I’m lying on Isa’s couch, hoping to get some sleep. That’s obviously not going to happen though as I open my eyes at half-mast and see her crouching down next to me. Her face is inches from mine.

“I’m tryin’ to sleep,” I tell her.

“You’ve been sleepin’ for a week, Vic. Time to join the land of the living.”

“No thanks.” When I’m sleeping, my mind goes blank and my dark thoughts disappear for the moment. I don’t want to join the land of the living, not while Trey lies six feet under.

She pinches my arm. “Get up,” she orders.

I knock her hand away. “Ow! That hurt.”

“Good,” she says. “It was supposed to hurt.”

I brush my arm off and sit up. Looking out the window, I realize it’s not even light outside. “What time is it?”

“Ten. In the evening.” She tosses a gray hoodie at me. “Here, put this on. I gotta run an errand, and you’re comin’ with me.”

“I’ll stay here.”

“No. People die, Vic,” she says as if it’s something I didn’t know. “Hell, I’ve seen too many friends die right in front of my eyes. You never get over it, but you have to move on.”

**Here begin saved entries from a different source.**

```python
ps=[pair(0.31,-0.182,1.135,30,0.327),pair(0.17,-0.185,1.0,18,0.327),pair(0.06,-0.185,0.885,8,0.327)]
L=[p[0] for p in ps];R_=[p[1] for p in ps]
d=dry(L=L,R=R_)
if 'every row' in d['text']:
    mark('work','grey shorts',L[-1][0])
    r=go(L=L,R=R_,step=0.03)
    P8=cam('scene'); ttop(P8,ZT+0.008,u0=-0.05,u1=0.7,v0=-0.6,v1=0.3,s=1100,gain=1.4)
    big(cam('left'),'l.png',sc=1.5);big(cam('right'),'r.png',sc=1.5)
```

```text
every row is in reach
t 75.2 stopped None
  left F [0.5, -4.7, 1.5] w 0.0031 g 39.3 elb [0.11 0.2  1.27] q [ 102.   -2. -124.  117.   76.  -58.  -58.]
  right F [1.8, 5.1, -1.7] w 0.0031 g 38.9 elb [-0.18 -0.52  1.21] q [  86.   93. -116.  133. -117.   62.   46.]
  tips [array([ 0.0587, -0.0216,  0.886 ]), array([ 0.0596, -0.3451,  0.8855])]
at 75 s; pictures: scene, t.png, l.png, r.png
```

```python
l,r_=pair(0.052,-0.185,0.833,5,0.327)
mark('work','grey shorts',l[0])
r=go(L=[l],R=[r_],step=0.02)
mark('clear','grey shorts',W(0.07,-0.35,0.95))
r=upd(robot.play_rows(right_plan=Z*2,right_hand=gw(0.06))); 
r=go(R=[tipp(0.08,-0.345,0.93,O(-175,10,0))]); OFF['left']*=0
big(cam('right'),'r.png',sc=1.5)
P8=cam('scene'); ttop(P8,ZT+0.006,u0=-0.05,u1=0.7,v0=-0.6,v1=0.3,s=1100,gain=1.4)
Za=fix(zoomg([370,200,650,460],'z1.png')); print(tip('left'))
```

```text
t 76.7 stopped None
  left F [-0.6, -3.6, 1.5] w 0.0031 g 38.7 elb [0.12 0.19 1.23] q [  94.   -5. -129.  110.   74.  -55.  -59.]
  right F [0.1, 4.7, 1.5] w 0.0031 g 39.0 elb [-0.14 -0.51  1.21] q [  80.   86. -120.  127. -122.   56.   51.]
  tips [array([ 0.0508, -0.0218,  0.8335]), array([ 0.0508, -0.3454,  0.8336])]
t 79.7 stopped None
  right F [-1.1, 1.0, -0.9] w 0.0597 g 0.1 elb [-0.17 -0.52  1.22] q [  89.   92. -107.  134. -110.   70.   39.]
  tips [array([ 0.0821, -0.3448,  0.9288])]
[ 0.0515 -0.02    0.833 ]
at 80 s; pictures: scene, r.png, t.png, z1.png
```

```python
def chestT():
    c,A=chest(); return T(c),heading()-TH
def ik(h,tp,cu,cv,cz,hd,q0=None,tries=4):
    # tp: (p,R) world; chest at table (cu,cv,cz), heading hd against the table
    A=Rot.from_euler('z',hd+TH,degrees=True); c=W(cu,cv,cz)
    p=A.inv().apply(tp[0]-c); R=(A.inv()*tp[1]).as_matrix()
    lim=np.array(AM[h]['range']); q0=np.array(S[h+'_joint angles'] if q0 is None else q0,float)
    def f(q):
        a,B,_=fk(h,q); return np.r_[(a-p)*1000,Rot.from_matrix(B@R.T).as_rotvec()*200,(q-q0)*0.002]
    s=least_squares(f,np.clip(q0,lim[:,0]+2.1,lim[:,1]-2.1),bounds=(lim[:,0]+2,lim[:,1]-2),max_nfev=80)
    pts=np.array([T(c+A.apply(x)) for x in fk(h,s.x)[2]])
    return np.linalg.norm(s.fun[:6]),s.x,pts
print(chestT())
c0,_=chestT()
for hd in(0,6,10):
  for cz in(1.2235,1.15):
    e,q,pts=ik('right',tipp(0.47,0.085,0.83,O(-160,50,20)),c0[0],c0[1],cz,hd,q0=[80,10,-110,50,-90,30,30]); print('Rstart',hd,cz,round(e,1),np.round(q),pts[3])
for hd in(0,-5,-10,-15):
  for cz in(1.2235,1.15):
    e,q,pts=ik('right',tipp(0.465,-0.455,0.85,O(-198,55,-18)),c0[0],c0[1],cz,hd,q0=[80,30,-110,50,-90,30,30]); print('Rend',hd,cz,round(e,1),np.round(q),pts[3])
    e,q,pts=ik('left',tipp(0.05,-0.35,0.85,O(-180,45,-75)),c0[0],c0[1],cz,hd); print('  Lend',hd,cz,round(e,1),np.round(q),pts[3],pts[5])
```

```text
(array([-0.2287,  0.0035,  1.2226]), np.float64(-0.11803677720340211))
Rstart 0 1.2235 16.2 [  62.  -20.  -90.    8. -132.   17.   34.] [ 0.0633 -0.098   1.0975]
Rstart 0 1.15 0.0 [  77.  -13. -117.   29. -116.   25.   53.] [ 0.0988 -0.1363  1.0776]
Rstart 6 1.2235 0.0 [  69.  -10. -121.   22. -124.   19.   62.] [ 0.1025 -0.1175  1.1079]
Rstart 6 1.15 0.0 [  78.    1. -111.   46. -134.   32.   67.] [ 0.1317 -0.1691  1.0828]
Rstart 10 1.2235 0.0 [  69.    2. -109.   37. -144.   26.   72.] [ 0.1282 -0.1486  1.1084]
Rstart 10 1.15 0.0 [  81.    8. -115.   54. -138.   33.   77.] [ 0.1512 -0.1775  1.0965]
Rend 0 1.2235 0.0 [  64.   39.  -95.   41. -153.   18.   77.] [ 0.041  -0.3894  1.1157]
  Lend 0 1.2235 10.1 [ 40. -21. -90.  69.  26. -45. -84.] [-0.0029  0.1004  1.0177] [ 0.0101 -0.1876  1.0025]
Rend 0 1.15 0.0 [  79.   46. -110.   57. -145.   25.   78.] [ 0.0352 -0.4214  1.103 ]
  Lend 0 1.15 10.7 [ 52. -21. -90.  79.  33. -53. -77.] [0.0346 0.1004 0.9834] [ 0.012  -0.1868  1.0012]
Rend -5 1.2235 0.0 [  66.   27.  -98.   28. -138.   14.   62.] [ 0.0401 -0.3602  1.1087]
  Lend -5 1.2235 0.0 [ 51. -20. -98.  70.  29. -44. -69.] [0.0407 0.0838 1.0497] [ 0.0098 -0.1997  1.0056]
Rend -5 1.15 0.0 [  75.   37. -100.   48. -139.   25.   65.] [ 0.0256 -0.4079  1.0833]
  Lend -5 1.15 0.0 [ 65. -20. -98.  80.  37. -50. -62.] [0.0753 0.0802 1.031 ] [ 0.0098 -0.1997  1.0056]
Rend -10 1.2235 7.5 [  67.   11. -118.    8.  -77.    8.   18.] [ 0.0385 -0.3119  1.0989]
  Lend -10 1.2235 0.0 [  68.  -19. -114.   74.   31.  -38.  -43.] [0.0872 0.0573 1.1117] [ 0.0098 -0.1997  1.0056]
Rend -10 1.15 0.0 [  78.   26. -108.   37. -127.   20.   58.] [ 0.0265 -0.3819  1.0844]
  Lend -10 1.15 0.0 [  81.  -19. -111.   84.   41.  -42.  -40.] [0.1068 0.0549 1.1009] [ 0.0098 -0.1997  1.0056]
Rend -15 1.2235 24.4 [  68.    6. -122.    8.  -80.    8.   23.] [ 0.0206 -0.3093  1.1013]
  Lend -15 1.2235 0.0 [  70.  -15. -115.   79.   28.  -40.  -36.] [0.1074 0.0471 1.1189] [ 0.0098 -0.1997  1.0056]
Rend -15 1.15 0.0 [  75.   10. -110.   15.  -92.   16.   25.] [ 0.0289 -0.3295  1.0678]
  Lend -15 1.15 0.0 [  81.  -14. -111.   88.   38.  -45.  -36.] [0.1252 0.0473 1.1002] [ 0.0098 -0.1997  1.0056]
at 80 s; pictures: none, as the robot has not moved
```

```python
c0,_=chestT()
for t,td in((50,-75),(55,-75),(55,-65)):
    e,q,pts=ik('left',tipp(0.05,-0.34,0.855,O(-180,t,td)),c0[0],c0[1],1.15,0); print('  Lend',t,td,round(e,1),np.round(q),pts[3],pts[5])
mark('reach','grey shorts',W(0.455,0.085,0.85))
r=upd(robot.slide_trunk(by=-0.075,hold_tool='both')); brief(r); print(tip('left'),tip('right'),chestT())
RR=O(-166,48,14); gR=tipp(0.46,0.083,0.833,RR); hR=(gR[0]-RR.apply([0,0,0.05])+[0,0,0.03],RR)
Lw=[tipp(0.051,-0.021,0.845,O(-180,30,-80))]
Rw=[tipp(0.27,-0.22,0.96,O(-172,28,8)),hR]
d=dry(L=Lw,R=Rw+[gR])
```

“I don’t want to move on. I like it right here, on your couch.”

“You gonna lie on that couch forever?”

“Yeah.”

“Just remember that we live on borrowed time, cuz,” Isa says. “We’re all gonna die at some point. Might as well live like a motherfuckin’ beast and say ‘fuck you’ to death. Well, that’s what Paco used to say, anyways.”

“I’m not afraid to die,” I tell her.

But the truth is, I’m fucking terrified because I killed my best friend. I’m surprised the cops aren’t looking for me, wanting to lock me up forever. I deserve it. I mean, I wanted his life, his girl, his skills, and intelligence—everyone wanted to be associated with Trey Matthews.

Most students at Fremont High have been warned away from me by their parents. Nobody wants to be associated with me.

“I’ll figure it out.”

“Really, Vic? Because you’ve been sittin’ on your ass for the past week, completely useless to me. Hell, Monika’s been askin’ about you every time she comes to work.”